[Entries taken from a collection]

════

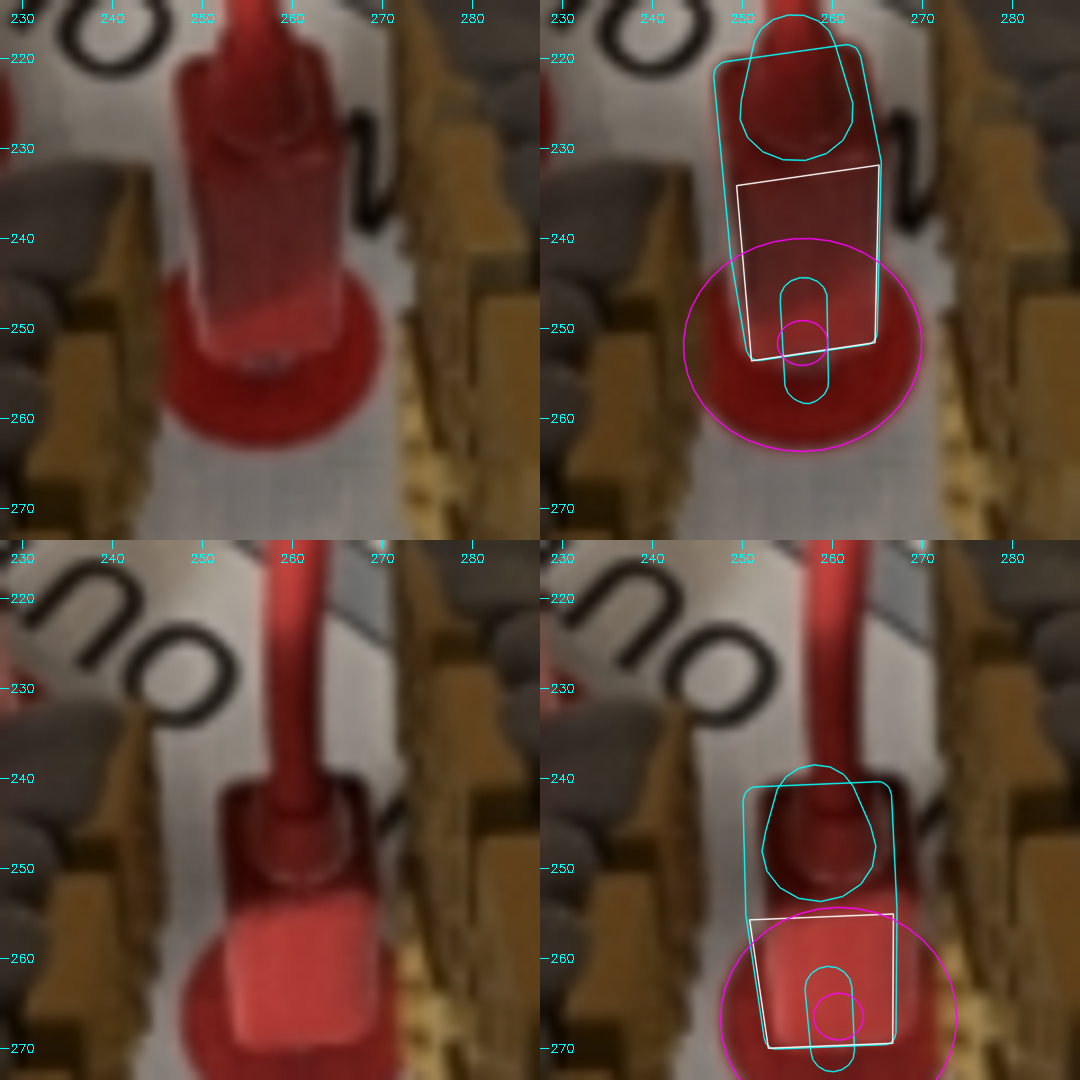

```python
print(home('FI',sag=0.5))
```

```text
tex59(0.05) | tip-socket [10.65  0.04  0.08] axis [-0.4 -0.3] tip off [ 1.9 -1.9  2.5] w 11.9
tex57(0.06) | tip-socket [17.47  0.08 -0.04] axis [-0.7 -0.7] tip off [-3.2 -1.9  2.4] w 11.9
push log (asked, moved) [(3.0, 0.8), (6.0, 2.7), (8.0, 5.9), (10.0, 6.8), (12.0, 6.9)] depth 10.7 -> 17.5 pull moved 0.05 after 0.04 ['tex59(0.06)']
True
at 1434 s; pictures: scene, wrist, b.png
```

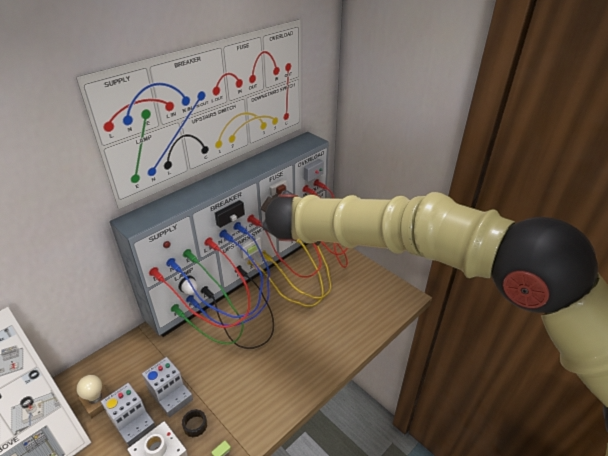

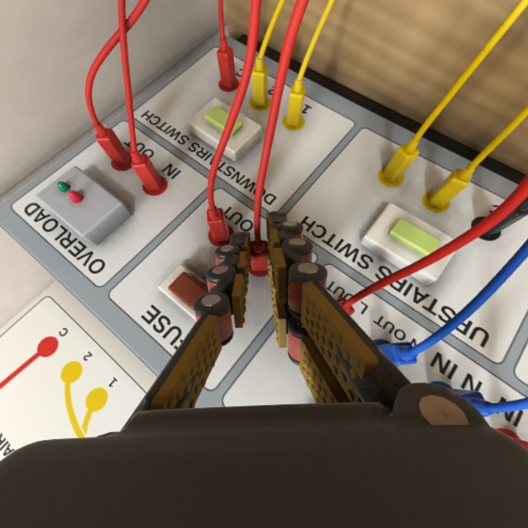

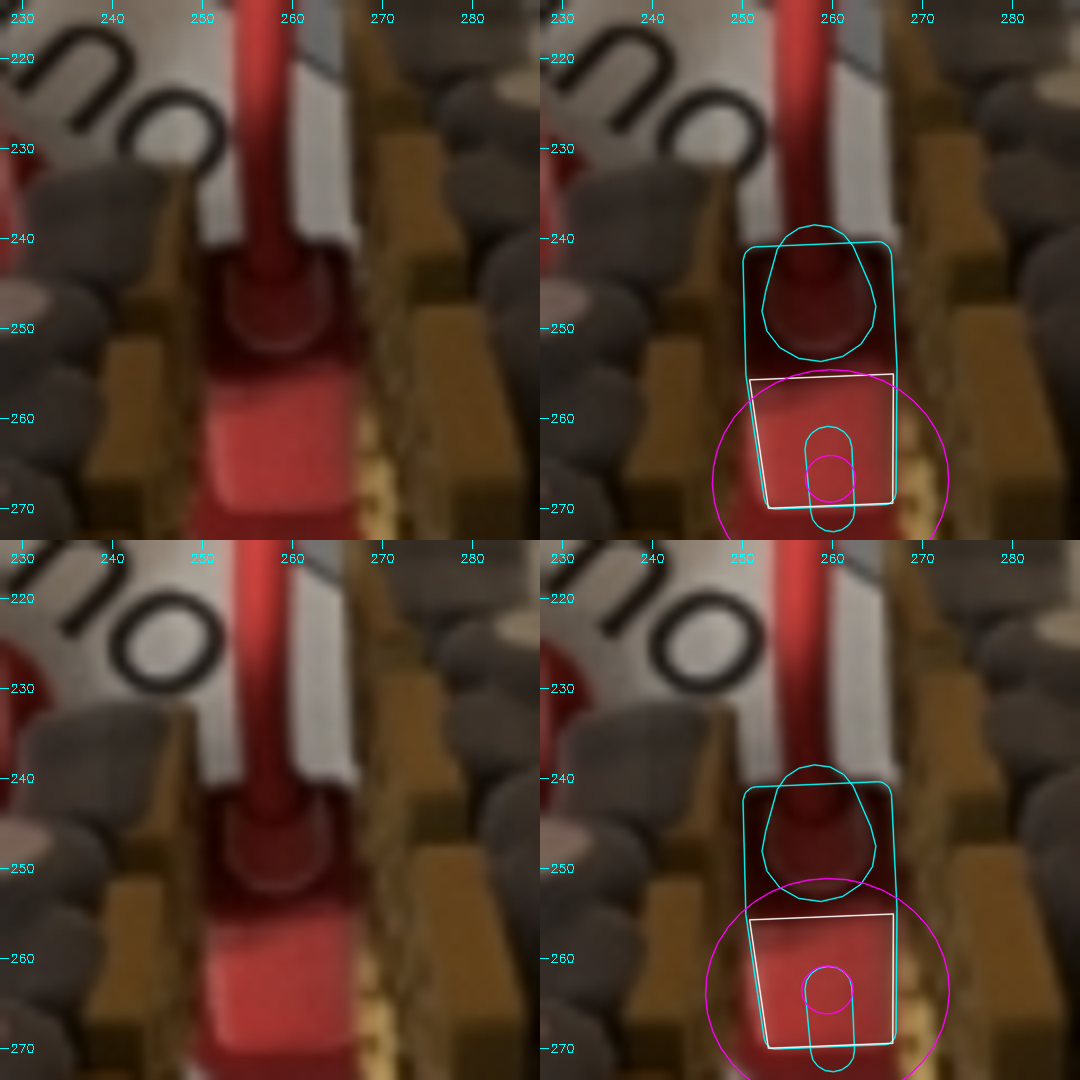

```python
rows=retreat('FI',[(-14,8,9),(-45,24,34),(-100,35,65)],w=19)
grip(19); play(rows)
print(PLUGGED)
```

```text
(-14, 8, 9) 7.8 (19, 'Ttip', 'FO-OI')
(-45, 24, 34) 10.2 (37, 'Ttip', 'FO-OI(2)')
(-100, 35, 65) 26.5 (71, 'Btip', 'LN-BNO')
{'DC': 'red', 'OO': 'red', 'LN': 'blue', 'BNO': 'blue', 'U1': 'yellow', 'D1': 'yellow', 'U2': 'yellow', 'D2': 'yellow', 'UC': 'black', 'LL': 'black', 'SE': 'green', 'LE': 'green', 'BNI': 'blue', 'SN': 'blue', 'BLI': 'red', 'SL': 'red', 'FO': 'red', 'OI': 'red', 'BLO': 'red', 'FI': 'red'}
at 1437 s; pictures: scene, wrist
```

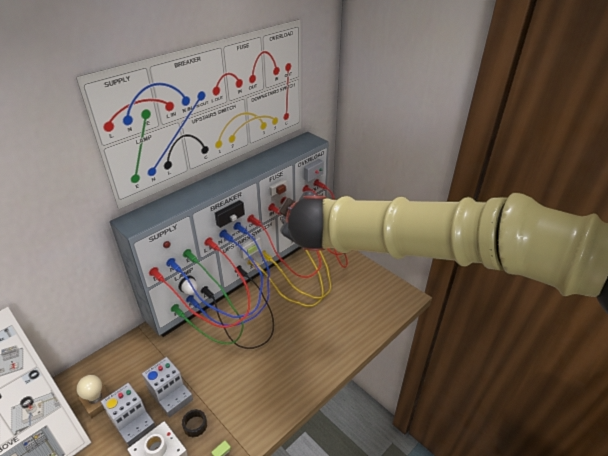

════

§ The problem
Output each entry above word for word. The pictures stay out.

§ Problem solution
```python
print(home('FI',sag=0.5))
```

```text
tex59(0.05) | tip-socket [10.65  0.04  0.08] axis [-0.4 -0.3] tip off [ 1.9 -1.9  2.5] w 11.9
tex57(0.06) | tip-socket [17.47  0.08 -0.04] axis [-0.7 -0.7] tip off [-3.2 -1.9  2.4] w 11.9
push log (asked, moved) [(3.0, 0.8), (6.0, 2.7), (8.0, 5.9), (10.0, 6.8), (12.0, 6.9)] depth 10.7 -> 17.5 pull moved 0.05 after 0.04 ['tex59(0.06)']
True
at 1434 s; pictures: scene, wrist, b.png
```




```python
rows=retreat('FI',[(-14,8,9),(-45,24,34),(-100,35,65)],w=19)
grip(19); play(rows)
print(PLUGGED)
```

```text
(-14, 8, 9) 7.8 (19, 'Ttip', 'FO-OI')
(-45, 24, 34) 10.2 (37, 'Ttip', 'FO-OI(2)')
(-100, 35, 65) 26.5 (71, 'Btip', 'LN-BNO')
{'DC': 'red', 'OO': 'red', 'LN': 'blue', 'BNO': 'blue', 'U1': 'yellow', 'D1': 'yellow', 'U2': 'yellow', 'D2': 'yellow', 'UC': 'black', 'LL': 'black', 'SE': 'green', 'LE': 'green', 'BNI': 'blue', 'SN': 'blue', 'BLI': 'red', 'SL': 'red', 'FO': 'red', 'OI': 'red', 'BLO': 'red', 'FI': 'red'}
at 1437 s; pictures: scene, wrist
```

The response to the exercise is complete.